Aos 40 anos, Marília Brasil Rocha Navarro era uma dona de casa atribulada com três filhas adolescentes, de 14, 12 e 10 anos. Um dia, resolveu ela mesma pintar os quartos das meninas para mudar a cor, mas um cansaço enorme a abateu antes de terminar. Foi aí que Marília decidiu fazer um check-up. Após os exames, a médica a encaminhou ao hematologista, um especialista em doenças do sangue. Descobriu, então, que estava com leucemia mieloide crônica e precisava de um transplante de medula. “Fiquei chocada com o diagnóstico, pois sabia que era uma enfermidade que poderia me matar”, conta ela, que conheceu várias pessoas vencidas pela doença, mesmo passando por tratamento quimioterápico.

A partir desse dia a vida de Marília mudou completamente, e ela se preparou para ir à luta.

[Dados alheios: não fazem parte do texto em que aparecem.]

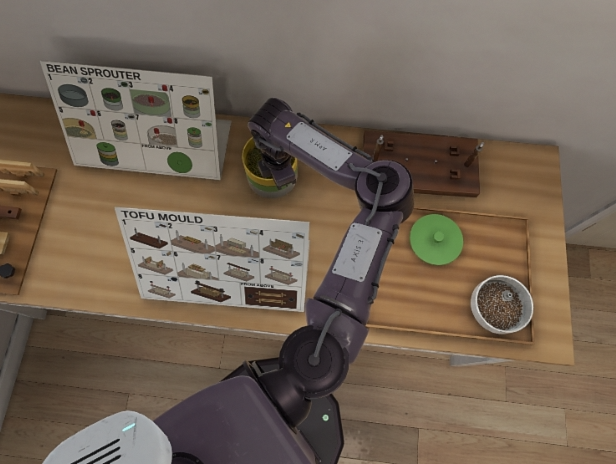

Estava em um momento particularmente difícil, pois seu pai estava com Alzheimer, aos cuidados de sua mãe, e prestes a falecer. “Tive de cuidar da minha estabilidade emocional para não prejudicar minha mãe ou minhas filhas.” Ela começou, então, a ler muito para se informar sobre a doença, contratou uma cozinheira para preparar pratos congelados para que a família seguisse vivendo normalmente no período em que teria de ficar no hospital, foi à escola das crianças explicar o caso à diretora para evitar que as meninas tivessem problemas com professores ou colegas. “Deixei tudo estruturado para a minha família para poder me isolar no hospital quando fosse fazer o transplante.”

Marília teve sorte. Os exames indicaram que três de seus cinco irmãos tinham compatibilidade genética para doar medula para ela. O normal é que pacientes com leucemia fiquem anos à espera de um doador compatível – e muitos acabam falecendo antes de encontrá-lo. Apenas 8 meses depois do diagnóstico, Marília se internou para o transplante. Foi o início de uma nova vida, mas com um parto difícil.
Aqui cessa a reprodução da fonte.